“Penn State University Press’s impressive publication list provides a splendid mirror of the past half-century’s scholarship and criticism in language and literature. Beginning with several highly regarded studies in French, German, and American literature, it quickly responded to the times, initiating series and journals to reflect the growing importance of Spanish, the emergence of African American literature, and the rediscovery of women writers. By cultivating comparative literature and various interdisciplinary approaches, it has responded imaginatively to ever-new vogues in theory and methodology while wisely avoiding the extremes of traditionalism or trendiness.”
—Theodore Ziolkowski, Princeton University
Along with art history and philosophy, the study of language
and literature was well represented on the Press’s list
from the very beginning. Of the first thirty titles issued, a
third came from this sector of the humanistic disciplines, with
the earliest being Laurent LeSage’s Jean Giraudoux: His
Life and Works (1959). Besides French literature, the Press concentrated
for its first three decades mostly on the literatures of England,
Germany, and the United States, with some attention to Italian
and Russian literature as well. By the mid-1990s, however, Spanish
literature became the primary focus, largely owing to the energy
of Frederick de Armas, a co-editor of the Penn
State Studies in Romance Literatures series, and to the Spanish
Ministry of Culture’s generosity in providing subsidies
for books devoted to its national literary heritage.
Press books largely examined the genres of fiction and poetry,
while drama tended to receive less attention—with the major
exception of the works of George Bernard Shaw. Shaw was the subject
not only of numerous individual titles but also of SHAW:
The Annual of Bernard Shaw Studies, edited for many years
by Stanley Weintraub (himself a prolific writer of books about
Shaw and other topics). Other authors featured in several Press
books include Chaucer, Dickinson, Eliot, Emerson, Hemingway, Joyce,
Milton, Pound, Shakespeare, Whitman, and Wordsworth. Like Shaw,
Chaucer holds a place of special importance at the Press: the
Press journal The
Chaucer Review was founded in 1966 and edited for more
than thirty years by Robert Frank. The distinguished literary
scholar Philip Young contributed a number of books on Hemingway,
and his The Private
Melville was published posthumously in 1993. (Young’s
former students David Morrell and Sandra Spanier edited a collection
of his essays titled American
Fiction, American Myth in 2000.) Another subfield in
which the Press has made some notable contributions is African
American literature, especially with the anthology edited by Richard
A. Long and Eugenia W. Collier, Afro-American
Writing (1985), which was the main collection on the
market until the Norton Anthology of African American Literature
arrived in 1997 to provide stiff competition.
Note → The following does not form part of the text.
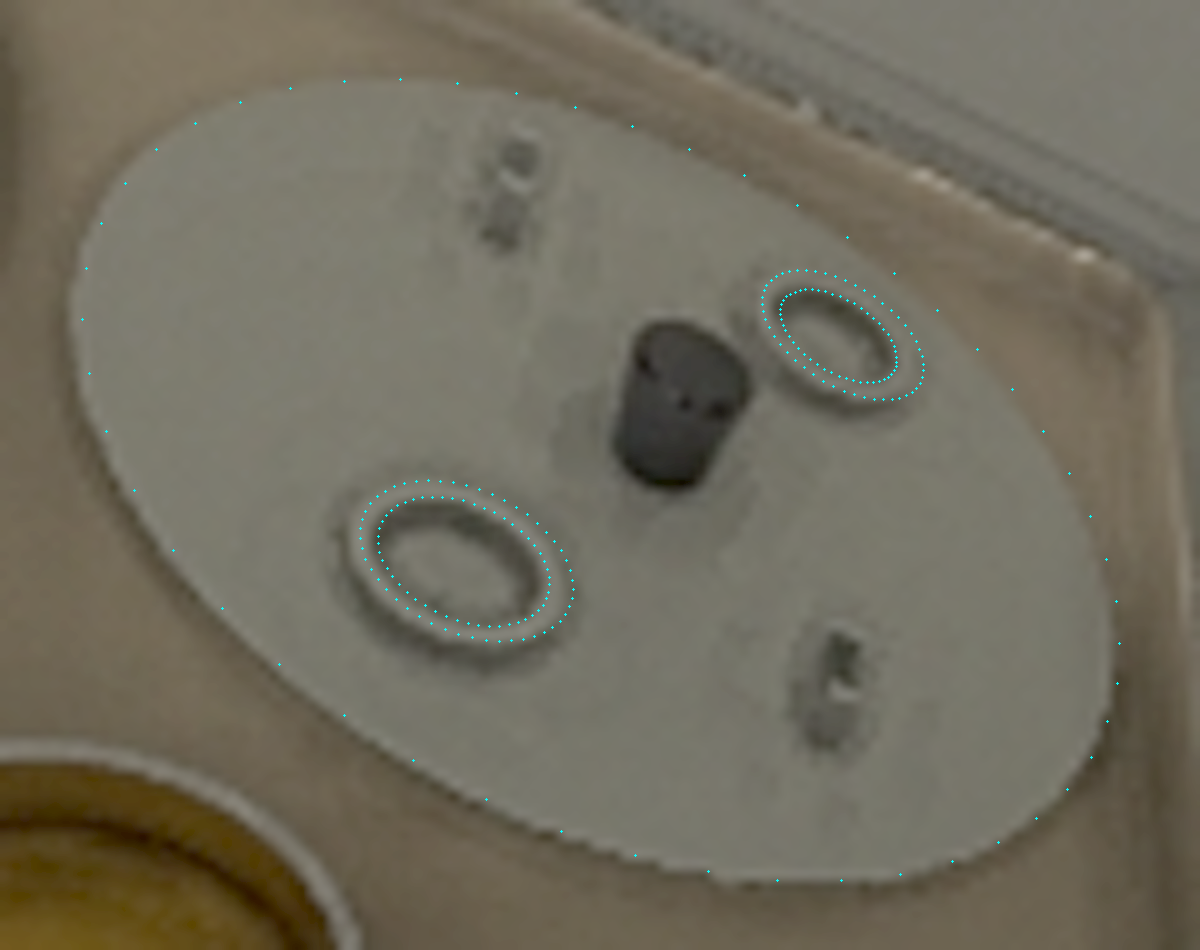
Complementing the many Penn State Press books focused on a single
author or national literary culture was the list the Press developed
in explicitly comparative literature. This was stimulated by the
Press’s publication of the Yearbook of Comparative Criticism,
edited by Joseph Strelka, which produced ten volumes from 1968
to 1983. The Press later took over publication of one of the leading
journals in the field, Comparative
Literature Studies, from the University of Illinois Press
in 1987. Monographs by preeminent scholars offered a magisterial
sweep across the writings of multiple authors and the literatures
of multiple countries. The Press published Thomas Beebee’s
“Clarissa”
on the Continent (1990) and The
Ideology of Genre (1994), for example; Martin Green’s
The Robinson Crusoe Story (1990), Seven
Types of Adventure Tale (1991), and The
Adventurous Male (1993); several books by Bettina L.
Knapp, including Women
in Twentieth-Century Literature (1987) and Exile
and the Writer (1991); and four books by Giancarlo Maiorino,
from The Cornucopian
Mind and the Baroque Unity of the Arts (1990) up to his
prize-winning At the
Margins of the Renaissance (2003).
The Press has tried to build bridges between literary criticism
and other disciplines in which it publishes. Some books signaled
this aim in their very titles, such as Frederick Garber’s
Repositionings: Readings
of Contemporary Poetry, Photography, and Performance Art
(1995) and L. H. LaRue’s Constitutional
Law as Fiction: Narrative in the Rhetoric of Authority
(1995). Others did so more subtly, like Peter A. Dorsey’s
Sacred Estrangement:
The Rhetoric of Conversion in Modern American Autobiography
(1993), Roy Eriksen’s The
Building in the Text: From Alberti to Shakespeare and Milton
(2000), Luba Freedman’s Titian’s
Portraits Through Aretino’s Lens (1995), and Anne
Winston-Allen’s Stories
of the Rose: The Making of the Rosary in the Middle Ages
(1997). Two of the Press’s series—History
of the Book, edited by James L. W. West III, and Literature
and Philosophy, edited by Anthony J. Cascardi—aim to
foster interdisciplinary scholarship.
Besides literary criticism as such, the Press also achieved
visibility in language, linguistics, and rhetoric. Burton Raffel,
called by one reviewer “arguably the greatest living translator
of verbal art into English,” produced companion volumes
on The Art of Translating
Poetry (1988) and The
Art of Translating Prose (1994) that have proved of enduring
value. Among translations of literary masterpieces the Press has
issued, two in particular have stood the test of time very successfully:
Gerard J. Brault’s translation of La
Chanson de Roland (1984) and Judith H. McDowell’s
translation of Rousseau’s La
Nouvelle Héloïse (1986). Both have gone through
many printings. From 1967 until 1991 the Press published the journal
General Linguistics and, complementing it, a modest but steady
stream of related books. In rhetoric, the Press came to the fore
early on, launching the journal Philosophy
and Rhetoric in 1968. (P&R has long been regarded
as one of the best in its field.) In recent years, Penn State
Press books have concentrated in what is now called informal logic,
but the range of the list extends from classics like Thomas Wilson’s
The Art of Rhetoric (1994), as edited by Peter Medine, to Gary
Remer’s Humanism
and the Rhetoric of Toleration (1996) and Talking
Democracy: Historical Perspectives on Rhetoric and Democracy
(2004), edited by Benedetto Fontana, Cary J. Nederman, and Gary
Remer.
Over time, the field of language and literature came to dominate the Press’s list. Indeed, in the period 1985–1989, it accounted for nearly half of the Press’s output. But as the scope of the publishing program broadened, especially into the social sciences, fewer works on language and literature appeared; in 1995, when director Sanford Thatcher identified traditional literary criticism as particularly vulnerable to changes in the market for scholarly monographs, he regretfully announced the Press’s decision to withdraw from the field, except for the series to which it was already committed.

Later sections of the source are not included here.